The city also said at one point, the County was burying people in Woodlawn cemetery in Potters field.
The 2019 study references what Henderson found — the city’s decision to set aside a portion of the Northwest corner of Woodlawn for Black burials.
“It is unclear what the exact boundaries of the African-American portion of Woodlawn Cemetery mentioned in the articles above were, or how many people were buried in the area at that time," Henderson said. "But today, the northwest corner of Woodlawn Cemetery is the location of the more recent Showmen’s Rest and Beth Israel Cemeteries. More research should be done to look at the original plat of Woodlawn Cemetery and determine the potential boundaries for this earlier cemetery section, along with the names of any people buried there.”
Lewis said the information Henderson and her team found casts enough doubt in her mind.
“If you don’t understand your history, your history has a tendency of repeating itself,“ she said. “Is this land that important that you would disrupt the people that you would build on something that has such a huge question mark over?”
While Skyline told ABC Action News it removed itself as an agent/applicant for the change in land use, it sent over the results of two geophysical investigations that were done at the one-acre site in 2019 and 2021. Both found several dozen suspected objects one to two feet in diameter buried at a depth of five to eight feet.
While the company behind the studies notes it didn’t find, “buried graves that would be associated with casket burials,” it’s not possible without hand digging and physical confirmation that these objects are man introduced, or naturally occurring like tree stumps, rocks, or balls of clay.
But it did say the small and large objects found weren't associated with the length and width of typical graves.

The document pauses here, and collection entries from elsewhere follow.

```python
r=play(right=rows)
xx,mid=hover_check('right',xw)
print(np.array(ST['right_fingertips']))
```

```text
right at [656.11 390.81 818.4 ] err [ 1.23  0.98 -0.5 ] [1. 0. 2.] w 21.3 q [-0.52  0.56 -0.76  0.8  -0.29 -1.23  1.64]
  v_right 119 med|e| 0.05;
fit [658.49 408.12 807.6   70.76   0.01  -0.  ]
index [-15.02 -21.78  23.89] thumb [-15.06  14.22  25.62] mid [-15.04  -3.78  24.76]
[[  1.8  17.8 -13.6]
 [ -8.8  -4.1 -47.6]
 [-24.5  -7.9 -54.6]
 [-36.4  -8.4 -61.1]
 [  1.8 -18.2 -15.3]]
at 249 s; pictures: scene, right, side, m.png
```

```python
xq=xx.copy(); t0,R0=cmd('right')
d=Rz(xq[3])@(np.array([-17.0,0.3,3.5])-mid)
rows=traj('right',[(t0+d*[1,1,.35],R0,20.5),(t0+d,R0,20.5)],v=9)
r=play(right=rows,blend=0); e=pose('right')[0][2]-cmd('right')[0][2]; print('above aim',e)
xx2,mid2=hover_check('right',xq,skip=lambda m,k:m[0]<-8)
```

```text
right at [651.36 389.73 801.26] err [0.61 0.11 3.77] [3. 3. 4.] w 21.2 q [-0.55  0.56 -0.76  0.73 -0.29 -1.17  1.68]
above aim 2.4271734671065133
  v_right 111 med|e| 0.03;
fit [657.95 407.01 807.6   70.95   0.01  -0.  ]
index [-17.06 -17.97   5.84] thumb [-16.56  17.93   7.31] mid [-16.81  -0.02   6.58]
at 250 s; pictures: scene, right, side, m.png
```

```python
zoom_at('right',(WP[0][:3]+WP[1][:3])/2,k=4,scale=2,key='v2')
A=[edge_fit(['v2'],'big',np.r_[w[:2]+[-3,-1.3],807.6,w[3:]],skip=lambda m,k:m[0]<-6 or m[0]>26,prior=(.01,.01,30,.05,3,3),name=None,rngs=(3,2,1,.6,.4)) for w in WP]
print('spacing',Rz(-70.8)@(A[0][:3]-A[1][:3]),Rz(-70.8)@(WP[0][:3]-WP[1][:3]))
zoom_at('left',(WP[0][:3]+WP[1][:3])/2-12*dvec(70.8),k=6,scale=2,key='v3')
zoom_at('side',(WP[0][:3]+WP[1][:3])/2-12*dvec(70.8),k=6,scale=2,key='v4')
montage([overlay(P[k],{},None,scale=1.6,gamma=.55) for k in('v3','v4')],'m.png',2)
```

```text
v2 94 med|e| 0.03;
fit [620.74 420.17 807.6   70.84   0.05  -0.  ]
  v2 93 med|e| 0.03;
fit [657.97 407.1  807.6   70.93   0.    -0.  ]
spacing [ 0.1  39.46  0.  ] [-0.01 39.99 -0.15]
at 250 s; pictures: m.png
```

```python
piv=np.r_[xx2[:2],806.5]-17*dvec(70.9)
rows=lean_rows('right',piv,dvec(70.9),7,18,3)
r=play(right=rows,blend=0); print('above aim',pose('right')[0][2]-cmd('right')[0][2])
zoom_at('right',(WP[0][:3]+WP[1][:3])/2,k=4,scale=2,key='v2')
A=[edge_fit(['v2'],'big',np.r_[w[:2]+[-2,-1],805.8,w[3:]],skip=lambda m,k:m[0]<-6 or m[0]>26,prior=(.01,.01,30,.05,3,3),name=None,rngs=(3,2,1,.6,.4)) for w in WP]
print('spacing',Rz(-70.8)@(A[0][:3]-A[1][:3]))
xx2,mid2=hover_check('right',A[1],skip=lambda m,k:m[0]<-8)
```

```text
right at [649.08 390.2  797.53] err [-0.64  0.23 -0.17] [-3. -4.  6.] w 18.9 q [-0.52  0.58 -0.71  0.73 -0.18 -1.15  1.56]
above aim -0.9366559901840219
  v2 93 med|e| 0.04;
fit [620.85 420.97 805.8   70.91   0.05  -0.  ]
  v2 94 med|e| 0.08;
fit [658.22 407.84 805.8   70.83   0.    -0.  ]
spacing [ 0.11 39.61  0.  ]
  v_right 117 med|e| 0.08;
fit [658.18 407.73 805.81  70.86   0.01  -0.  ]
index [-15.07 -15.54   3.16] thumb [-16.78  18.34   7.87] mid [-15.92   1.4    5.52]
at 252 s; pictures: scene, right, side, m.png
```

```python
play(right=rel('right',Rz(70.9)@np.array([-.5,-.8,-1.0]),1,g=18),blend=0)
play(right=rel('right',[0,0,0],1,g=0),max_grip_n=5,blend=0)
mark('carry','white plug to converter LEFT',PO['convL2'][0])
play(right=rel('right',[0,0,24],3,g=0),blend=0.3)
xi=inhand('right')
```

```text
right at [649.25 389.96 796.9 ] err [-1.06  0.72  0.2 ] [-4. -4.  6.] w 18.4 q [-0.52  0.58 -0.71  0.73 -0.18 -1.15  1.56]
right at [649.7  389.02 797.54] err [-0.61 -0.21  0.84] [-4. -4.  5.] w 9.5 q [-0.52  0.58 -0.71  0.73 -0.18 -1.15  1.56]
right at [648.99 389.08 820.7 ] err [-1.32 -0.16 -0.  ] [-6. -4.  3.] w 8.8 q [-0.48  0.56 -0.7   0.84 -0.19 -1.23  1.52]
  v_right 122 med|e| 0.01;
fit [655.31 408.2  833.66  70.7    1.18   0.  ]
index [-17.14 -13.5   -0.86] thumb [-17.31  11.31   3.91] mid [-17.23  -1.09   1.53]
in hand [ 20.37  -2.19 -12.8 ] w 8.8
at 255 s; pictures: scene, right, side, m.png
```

Jeff Moates, a USF-based archaeologist that’s helped uncover lost or built-over African-American cemeteries across the Tama Bay area sent his thoughts on the studies through e-mail:
“These were conducted by geo-technicians, not archaeologists. Their methods of study are not consistent with identifying human burials. It is entirely possible that graves exist in this area."
But, he said there's no proof these potential graves are Black burials.
ABC Action News spoke to Teresa Caddick, the President for Showmen’s Rest and she sent a statement that read:
“My opinion is we’ve done our due diligence, it’s private property, it’s not part of Woodlawn Cemetery. We’ve done two tests both of which showed no burials and what we’re asking for is a land use change, the same rights that any private property owner has out there in that area.”
The discovery of Black burials underneath the Robles Park housing development in 2019, also known as the forgotten Zion Cemetery, has been the catalyst to change in the Florida state legislature.
State Representative Fentrice Driskell created an Abandoned African-American Cemeteries Taskforce that would recommend how the state moves forward in recording, studying, and remembering forgotten Black cemeteries.
“In Florida, we are very strong on property rights and we want to make sure we aren’t doing anything to weaken that,” she said. “But, at the same time, we can acknowledge there may be a compelling public policy interest or community interest in investigating whether there is a cemetery on a private property.”
Lewis, who is a member of the task force, understands private owners have rights but she thinks more can be done at this site to be absolutely sure.
“I’m just asking the city of Tampa, let’s figure this out together,” she said. “Let’s work together, let’s right this wrong part of history.”
The land-use change is going before the Tampa City Council on February 24, 2022. ABC Action News will follow this topic and let you know what's decided.